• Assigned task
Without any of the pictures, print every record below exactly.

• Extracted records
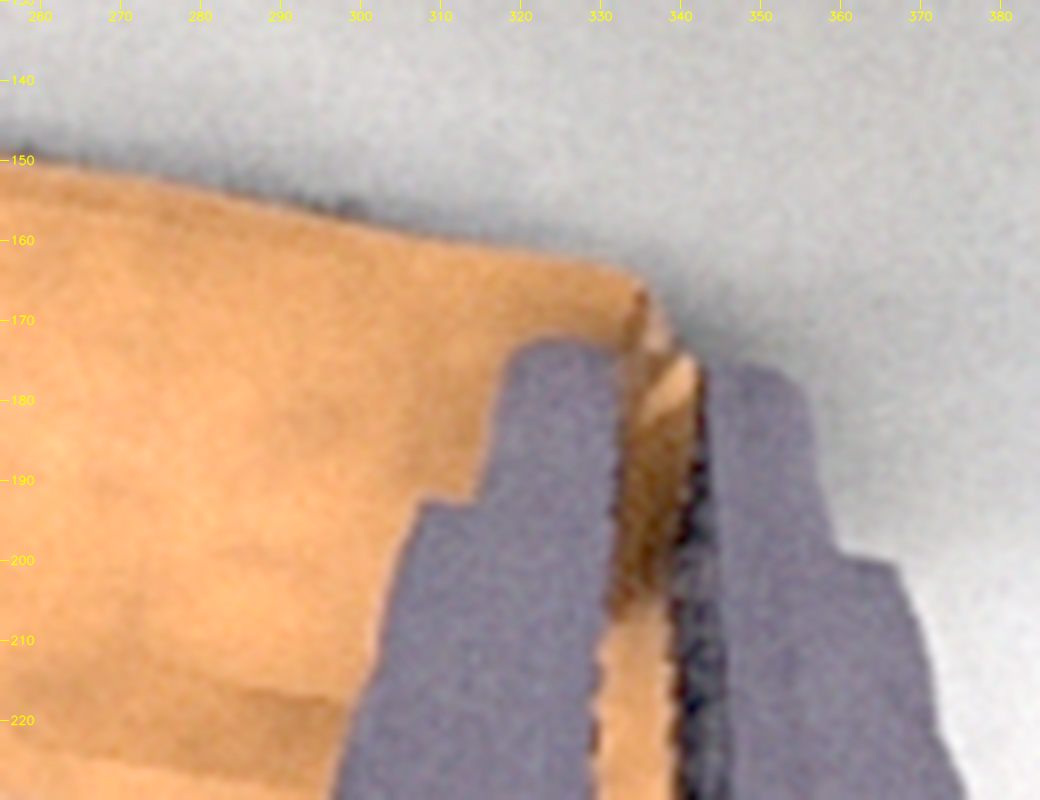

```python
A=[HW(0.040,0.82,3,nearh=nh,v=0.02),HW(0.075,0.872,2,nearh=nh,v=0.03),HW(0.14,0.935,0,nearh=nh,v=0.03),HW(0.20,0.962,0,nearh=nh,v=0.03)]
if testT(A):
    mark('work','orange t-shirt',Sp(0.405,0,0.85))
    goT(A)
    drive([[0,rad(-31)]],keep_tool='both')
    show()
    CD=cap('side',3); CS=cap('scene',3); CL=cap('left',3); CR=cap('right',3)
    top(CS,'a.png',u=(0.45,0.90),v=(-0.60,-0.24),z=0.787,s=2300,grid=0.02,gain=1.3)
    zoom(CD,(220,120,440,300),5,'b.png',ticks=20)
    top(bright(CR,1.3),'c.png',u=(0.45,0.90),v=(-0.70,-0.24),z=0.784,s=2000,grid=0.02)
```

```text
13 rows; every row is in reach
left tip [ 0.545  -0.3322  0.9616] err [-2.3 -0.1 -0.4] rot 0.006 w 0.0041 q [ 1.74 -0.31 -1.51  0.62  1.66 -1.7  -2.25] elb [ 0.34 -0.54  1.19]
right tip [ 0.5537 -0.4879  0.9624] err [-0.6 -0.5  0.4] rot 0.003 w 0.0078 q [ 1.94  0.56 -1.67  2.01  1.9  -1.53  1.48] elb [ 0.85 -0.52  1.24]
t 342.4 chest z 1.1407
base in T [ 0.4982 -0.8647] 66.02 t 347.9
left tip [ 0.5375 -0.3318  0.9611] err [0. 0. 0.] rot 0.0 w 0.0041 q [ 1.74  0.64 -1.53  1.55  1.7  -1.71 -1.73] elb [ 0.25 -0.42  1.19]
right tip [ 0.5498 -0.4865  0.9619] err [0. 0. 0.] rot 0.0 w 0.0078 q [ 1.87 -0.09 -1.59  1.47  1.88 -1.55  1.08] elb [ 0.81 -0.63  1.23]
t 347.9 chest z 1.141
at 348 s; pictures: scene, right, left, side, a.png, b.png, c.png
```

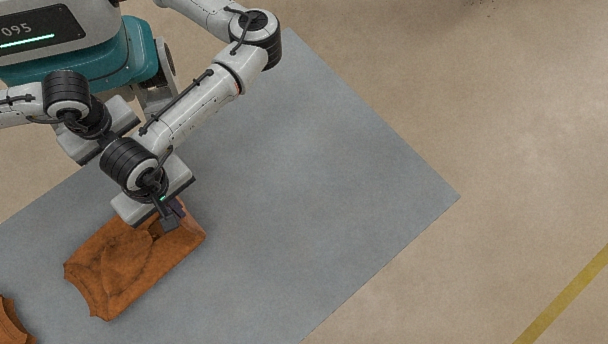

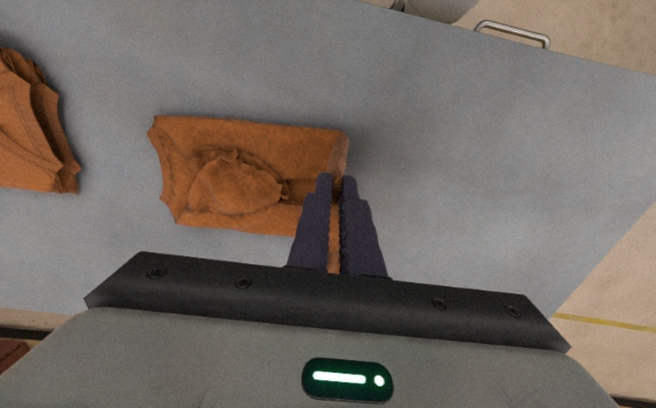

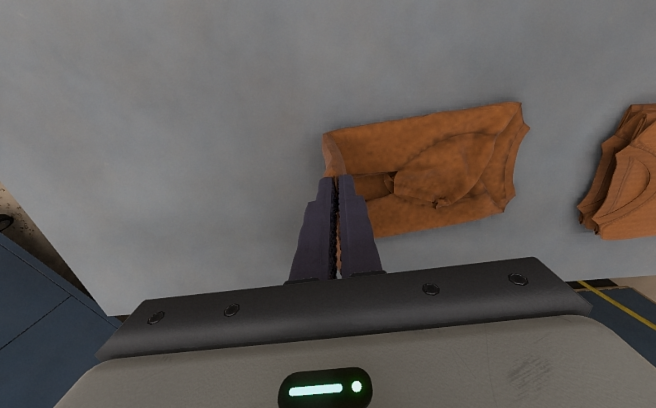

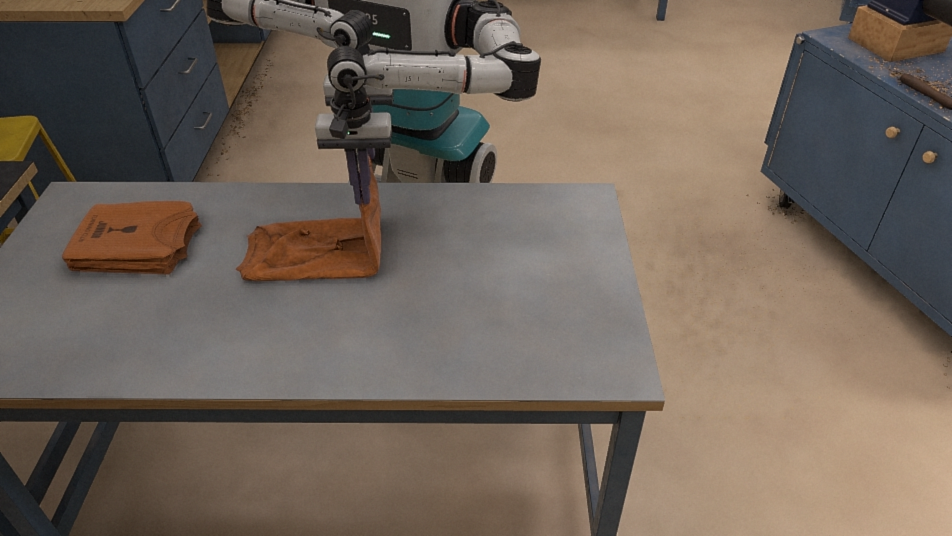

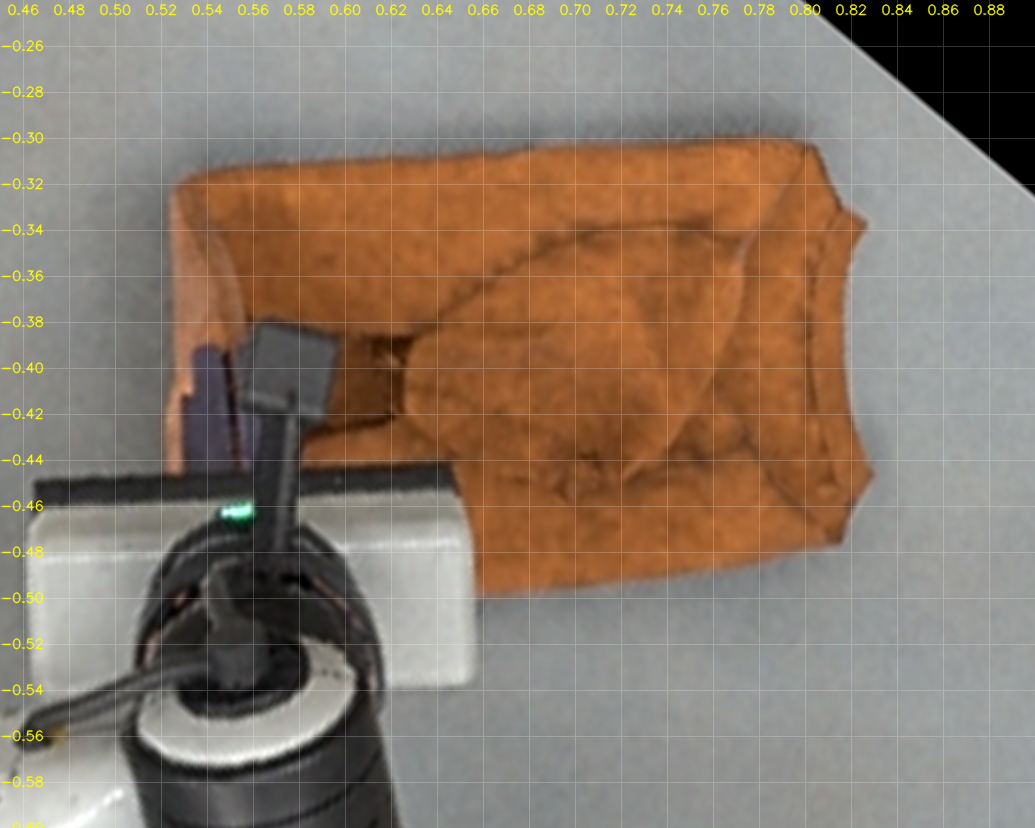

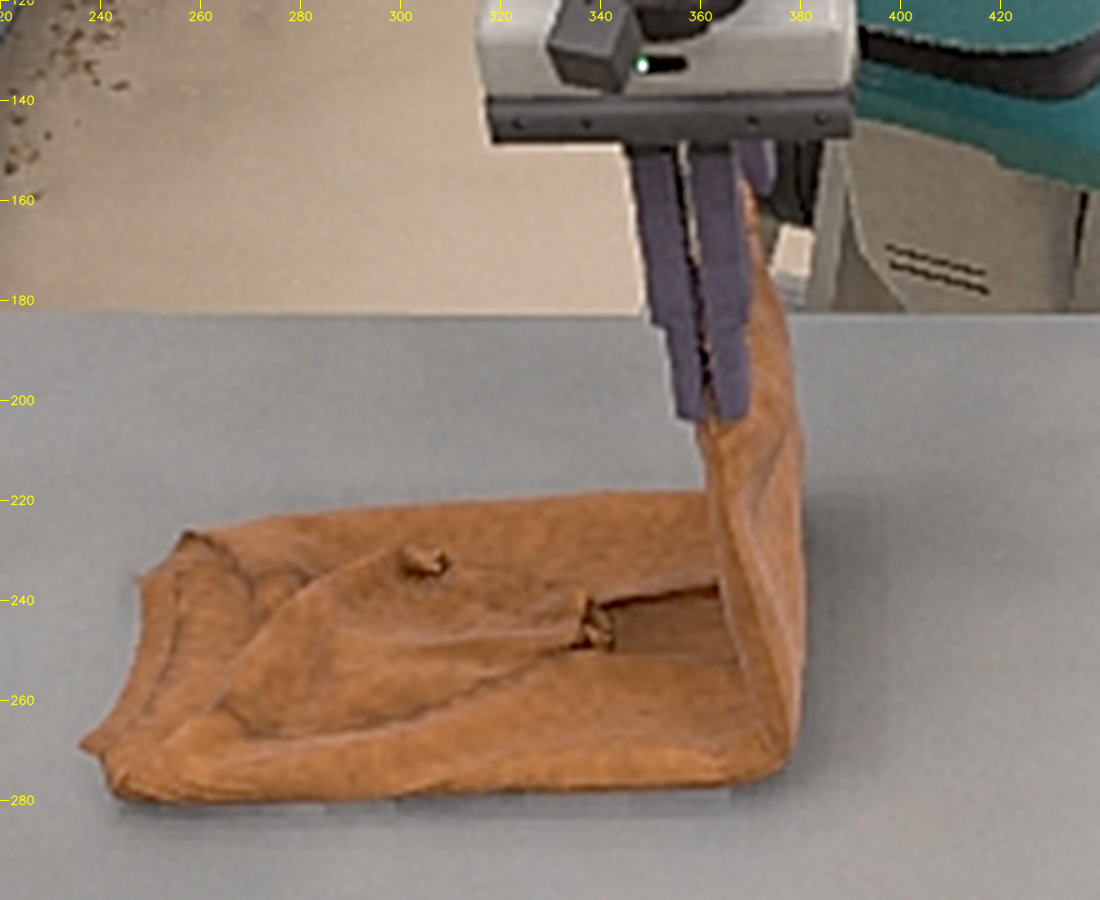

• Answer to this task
```python
A=[HW(0.040,0.82,3,nearh=nh,v=0.02),HW(0.075,0.872,2,nearh=nh,v=0.03),HW(0.14,0.935,0,nearh=nh,v=0.03),HW(0.20,0.962,0,nearh=nh,v=0.03)]
if testT(A):
    mark('work','orange t-shirt',Sp(0.405,0,0.85))
    goT(A)
    drive([[0,rad(-31)]],keep_tool='both')
    show()
    CD=cap('side',3); CS=cap('scene',3); CL=cap('left',3); CR=cap('right',3)
    top(CS,'a.png',u=(0.45,0.90),v=(-0.60,-0.24),z=0.787,s=2300,grid=0.02,gain=1.3)
    zoom(CD,(220,120,440,300),5,'b.png',ticks=20)
    top(bright(CR,1.3),'c.png',u=(0.45,0.90),v=(-0.70,-0.24),z=0.784,s=2000,grid=0.02)
```

```text
13 rows; every row is in reach
left tip [ 0.545  -0.3322  0.9616] err [-2.3 -0.1 -0.4] rot 0.006 w 0.0041 q [ 1.74 -0.31 -1.51  0.62  1.66 -1.7  -2.25] elb [ 0.34 -0.54  1.19]
right tip [ 0.5537 -0.4879  0.9624] err [-0.6 -0.5  0.4] rot 0.003 w 0.0078 q [ 1.94  0.56 -1.67  2.01  1.9  -1.53  1.48] elb [ 0.85 -0.52  1.24]
t 342.4 chest z 1.1407
base in T [ 0.4982 -0.8647] 66.02 t 347.9
left tip [ 0.5375 -0.3318  0.9611] err [0. 0. 0.] rot 0.0 w 0.0041 q [ 1.74  0.64 -1.53  1.55  1.7  -1.71 -1.73] elb [ 0.25 -0.42  1.19]
right tip [ 0.5498 -0.4865  0.9619] err [0. 0. 0.] rot 0.0 w 0.0078 q [ 1.87 -0.09 -1.59  1.47  1.88 -1.55  1.08] elb [ 0.81 -0.63  1.23]
t 347.9 chest z 1.141
at 348 s; pictures: scene, right, left, side, a.png, b.png, c.png
```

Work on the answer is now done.